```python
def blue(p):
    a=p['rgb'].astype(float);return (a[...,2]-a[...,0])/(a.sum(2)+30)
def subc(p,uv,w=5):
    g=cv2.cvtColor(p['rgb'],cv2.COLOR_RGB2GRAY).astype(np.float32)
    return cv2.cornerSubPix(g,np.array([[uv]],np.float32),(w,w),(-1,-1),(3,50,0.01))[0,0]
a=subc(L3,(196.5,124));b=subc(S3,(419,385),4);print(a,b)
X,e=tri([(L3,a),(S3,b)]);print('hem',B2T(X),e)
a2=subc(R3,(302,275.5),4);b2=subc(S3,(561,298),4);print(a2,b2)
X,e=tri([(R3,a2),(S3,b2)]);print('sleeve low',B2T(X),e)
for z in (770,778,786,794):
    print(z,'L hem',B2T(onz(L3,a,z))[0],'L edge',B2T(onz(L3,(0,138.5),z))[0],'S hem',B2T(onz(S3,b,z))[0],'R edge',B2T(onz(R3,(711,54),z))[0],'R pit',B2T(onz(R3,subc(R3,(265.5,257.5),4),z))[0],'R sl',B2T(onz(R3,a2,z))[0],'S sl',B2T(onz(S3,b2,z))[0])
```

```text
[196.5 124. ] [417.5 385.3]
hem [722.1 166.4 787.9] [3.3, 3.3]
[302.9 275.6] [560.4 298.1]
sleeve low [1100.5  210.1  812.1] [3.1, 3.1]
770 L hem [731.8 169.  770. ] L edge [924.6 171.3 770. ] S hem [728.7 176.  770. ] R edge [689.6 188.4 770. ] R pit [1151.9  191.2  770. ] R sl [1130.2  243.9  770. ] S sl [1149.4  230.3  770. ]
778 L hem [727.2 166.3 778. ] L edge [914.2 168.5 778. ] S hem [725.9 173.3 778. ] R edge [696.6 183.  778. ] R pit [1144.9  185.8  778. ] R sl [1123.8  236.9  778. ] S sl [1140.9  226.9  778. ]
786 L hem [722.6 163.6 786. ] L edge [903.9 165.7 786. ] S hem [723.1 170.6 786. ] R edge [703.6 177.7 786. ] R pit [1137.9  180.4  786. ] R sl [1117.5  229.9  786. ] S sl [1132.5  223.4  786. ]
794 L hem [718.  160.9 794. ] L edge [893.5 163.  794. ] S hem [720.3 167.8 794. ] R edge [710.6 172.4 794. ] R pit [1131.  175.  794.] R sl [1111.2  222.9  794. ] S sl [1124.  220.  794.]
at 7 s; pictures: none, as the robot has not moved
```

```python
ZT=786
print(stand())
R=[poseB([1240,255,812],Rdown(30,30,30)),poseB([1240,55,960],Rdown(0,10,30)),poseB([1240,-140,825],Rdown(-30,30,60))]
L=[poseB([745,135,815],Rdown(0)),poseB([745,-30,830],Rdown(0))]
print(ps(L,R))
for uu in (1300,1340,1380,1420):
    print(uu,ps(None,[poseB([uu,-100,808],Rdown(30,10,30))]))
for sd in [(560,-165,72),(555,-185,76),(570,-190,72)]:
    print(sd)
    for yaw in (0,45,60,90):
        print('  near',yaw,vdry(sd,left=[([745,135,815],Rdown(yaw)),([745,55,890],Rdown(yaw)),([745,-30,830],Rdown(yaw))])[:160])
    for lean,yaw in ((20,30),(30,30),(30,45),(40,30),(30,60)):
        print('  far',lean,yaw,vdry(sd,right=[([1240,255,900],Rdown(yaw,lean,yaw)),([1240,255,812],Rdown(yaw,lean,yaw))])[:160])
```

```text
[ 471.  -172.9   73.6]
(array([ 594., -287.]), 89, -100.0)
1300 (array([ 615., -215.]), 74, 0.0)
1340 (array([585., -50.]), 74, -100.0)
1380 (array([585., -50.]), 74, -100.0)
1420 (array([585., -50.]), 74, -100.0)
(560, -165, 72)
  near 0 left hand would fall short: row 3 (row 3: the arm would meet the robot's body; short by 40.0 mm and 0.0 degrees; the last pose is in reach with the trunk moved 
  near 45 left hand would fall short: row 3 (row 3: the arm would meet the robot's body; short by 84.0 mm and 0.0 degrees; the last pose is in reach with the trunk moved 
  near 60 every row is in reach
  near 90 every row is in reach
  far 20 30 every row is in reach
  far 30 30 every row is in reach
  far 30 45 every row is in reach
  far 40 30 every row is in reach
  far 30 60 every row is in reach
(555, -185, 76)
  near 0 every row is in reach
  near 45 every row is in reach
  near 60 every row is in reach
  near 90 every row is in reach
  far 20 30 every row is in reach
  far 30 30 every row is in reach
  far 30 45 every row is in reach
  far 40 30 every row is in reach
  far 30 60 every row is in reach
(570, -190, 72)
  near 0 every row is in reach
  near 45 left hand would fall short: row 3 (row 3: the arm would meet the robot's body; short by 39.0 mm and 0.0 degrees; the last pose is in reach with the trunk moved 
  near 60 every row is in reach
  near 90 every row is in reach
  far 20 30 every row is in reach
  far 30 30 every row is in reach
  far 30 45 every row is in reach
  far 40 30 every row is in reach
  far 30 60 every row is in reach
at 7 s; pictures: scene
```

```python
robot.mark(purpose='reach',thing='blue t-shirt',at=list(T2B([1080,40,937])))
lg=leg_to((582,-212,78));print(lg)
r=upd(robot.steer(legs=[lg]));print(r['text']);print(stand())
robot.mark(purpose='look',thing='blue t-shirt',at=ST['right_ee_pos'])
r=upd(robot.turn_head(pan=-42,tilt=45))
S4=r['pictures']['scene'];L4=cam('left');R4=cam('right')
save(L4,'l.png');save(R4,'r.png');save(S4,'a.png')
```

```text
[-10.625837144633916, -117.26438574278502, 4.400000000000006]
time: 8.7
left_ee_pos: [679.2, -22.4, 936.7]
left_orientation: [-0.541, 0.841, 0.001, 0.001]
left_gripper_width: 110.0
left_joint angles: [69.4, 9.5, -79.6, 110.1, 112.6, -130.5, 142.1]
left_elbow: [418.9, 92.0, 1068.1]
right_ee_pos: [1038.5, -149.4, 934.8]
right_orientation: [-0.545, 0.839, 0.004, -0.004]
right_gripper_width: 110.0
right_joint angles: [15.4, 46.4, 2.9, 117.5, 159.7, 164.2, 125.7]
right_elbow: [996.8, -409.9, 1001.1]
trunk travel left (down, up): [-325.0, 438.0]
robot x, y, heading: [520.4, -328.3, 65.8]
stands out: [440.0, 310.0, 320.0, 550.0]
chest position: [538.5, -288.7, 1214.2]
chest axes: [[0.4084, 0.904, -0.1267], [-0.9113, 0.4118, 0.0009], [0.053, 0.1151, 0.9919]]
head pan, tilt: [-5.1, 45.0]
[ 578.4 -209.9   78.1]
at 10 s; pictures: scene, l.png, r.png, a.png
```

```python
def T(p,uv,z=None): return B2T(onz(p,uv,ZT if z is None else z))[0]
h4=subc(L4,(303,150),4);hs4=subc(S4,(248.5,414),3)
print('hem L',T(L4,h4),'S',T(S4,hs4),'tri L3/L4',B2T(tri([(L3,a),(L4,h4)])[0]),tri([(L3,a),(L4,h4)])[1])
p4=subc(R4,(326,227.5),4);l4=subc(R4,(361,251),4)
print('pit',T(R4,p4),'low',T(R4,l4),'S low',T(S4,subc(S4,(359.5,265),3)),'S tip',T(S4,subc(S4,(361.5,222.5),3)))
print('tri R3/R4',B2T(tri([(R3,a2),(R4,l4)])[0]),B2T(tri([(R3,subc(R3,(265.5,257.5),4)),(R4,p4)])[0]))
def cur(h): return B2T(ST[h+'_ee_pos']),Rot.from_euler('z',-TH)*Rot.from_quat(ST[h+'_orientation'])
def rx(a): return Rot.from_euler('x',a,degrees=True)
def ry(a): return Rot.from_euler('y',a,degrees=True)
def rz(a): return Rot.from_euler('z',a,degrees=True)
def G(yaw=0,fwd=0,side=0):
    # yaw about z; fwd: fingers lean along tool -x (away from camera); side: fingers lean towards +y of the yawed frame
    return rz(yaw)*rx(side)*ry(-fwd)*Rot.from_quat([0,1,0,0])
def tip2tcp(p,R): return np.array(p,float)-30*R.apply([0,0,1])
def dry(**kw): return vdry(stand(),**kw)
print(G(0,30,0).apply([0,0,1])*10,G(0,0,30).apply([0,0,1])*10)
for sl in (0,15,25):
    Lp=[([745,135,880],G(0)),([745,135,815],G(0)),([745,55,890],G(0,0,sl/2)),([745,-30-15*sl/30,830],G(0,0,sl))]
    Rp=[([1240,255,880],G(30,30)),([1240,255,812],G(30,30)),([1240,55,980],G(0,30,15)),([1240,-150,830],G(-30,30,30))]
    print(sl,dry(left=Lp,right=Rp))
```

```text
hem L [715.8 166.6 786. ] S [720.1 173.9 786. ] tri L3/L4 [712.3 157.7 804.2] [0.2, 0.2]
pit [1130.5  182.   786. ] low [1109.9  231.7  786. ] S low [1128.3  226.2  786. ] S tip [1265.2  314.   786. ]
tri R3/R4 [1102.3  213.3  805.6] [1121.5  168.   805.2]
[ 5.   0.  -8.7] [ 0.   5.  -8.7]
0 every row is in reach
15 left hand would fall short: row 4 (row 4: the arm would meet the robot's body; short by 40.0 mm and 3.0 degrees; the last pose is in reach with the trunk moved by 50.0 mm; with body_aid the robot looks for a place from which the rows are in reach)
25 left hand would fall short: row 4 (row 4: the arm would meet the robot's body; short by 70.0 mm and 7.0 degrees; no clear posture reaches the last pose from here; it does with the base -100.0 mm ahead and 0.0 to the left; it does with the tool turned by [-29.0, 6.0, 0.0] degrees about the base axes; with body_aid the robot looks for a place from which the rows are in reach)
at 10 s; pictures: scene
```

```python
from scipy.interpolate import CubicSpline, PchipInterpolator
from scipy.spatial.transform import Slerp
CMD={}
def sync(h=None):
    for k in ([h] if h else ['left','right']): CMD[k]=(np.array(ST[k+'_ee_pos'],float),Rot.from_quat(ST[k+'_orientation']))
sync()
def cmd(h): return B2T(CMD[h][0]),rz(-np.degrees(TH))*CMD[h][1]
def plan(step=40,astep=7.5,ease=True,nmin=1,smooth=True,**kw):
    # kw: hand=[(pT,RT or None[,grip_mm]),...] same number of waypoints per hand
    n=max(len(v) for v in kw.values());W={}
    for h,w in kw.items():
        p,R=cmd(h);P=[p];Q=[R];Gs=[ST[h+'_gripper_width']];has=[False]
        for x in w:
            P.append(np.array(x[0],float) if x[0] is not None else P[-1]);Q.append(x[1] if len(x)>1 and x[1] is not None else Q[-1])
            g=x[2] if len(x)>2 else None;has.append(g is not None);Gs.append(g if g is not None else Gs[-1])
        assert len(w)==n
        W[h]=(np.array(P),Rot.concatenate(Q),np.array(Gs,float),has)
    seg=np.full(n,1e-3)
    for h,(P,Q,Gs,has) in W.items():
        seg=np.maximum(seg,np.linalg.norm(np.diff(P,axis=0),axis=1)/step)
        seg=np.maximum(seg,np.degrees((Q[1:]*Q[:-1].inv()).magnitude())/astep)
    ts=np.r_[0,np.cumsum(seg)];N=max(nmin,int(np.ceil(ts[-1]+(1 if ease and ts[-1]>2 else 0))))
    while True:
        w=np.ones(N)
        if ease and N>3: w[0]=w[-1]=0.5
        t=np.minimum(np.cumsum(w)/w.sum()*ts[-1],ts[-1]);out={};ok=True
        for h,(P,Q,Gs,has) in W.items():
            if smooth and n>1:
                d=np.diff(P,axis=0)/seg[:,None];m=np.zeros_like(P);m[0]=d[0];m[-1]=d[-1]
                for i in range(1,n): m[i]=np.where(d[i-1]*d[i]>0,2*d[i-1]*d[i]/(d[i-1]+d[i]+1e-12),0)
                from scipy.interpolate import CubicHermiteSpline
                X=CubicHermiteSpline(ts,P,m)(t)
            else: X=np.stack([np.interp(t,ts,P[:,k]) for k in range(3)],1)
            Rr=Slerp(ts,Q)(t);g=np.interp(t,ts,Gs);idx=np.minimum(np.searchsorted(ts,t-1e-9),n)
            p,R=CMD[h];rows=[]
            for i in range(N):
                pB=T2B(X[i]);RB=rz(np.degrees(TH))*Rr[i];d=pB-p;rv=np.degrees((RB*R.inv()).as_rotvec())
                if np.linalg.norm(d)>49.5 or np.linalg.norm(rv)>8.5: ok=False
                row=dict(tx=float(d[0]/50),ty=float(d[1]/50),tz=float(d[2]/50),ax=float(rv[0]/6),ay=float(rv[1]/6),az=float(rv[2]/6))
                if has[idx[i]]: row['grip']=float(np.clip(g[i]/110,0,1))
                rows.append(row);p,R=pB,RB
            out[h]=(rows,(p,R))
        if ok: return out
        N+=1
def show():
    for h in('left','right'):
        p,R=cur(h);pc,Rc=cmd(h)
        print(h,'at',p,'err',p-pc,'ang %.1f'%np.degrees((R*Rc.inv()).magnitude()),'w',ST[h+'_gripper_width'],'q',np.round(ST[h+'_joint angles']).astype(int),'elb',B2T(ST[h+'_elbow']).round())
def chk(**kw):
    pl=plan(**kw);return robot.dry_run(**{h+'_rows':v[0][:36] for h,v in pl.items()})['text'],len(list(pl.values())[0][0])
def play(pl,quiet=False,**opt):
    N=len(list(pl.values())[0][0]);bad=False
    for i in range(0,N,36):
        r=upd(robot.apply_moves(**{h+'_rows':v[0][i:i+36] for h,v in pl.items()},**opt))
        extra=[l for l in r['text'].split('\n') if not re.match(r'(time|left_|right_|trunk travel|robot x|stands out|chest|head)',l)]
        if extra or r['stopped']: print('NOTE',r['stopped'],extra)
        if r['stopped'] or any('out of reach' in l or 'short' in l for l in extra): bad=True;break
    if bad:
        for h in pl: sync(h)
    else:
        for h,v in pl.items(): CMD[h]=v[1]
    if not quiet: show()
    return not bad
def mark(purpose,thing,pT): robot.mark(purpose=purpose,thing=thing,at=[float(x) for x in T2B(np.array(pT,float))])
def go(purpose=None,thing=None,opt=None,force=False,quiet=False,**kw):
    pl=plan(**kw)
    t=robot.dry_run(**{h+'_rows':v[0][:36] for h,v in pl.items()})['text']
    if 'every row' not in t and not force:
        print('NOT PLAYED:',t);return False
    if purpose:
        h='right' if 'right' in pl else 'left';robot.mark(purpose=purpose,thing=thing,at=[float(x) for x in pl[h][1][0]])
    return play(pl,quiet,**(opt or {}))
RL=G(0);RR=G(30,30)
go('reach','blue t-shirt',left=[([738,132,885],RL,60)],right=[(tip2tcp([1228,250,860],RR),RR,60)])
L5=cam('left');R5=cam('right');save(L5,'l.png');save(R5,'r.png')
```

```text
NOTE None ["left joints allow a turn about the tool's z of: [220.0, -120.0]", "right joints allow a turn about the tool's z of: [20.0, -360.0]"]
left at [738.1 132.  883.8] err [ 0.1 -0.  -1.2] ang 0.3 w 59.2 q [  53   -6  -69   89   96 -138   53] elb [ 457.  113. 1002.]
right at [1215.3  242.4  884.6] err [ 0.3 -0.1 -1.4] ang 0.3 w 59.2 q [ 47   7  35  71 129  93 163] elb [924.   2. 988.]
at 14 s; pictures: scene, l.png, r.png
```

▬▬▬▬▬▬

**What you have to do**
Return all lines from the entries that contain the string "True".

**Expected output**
def rx(a): return Rot.from_euler('x',a,degrees=True)
def ry(a): return Rot.from_euler('y',a,degrees=True)
def rz(a): return Rot.from_euler('z',a,degrees=True)
def plan(step=40,astep=7.5,ease=True,nmin=1,smooth=True,**kw):
    while True:
        t=np.minimum(np.cumsum(w)/w.sum()*ts[-1],ts[-1]);out={};ok=True
        if r['stopped'] or any('out of reach' in l or 'short' in l for l in extra): bad=True;break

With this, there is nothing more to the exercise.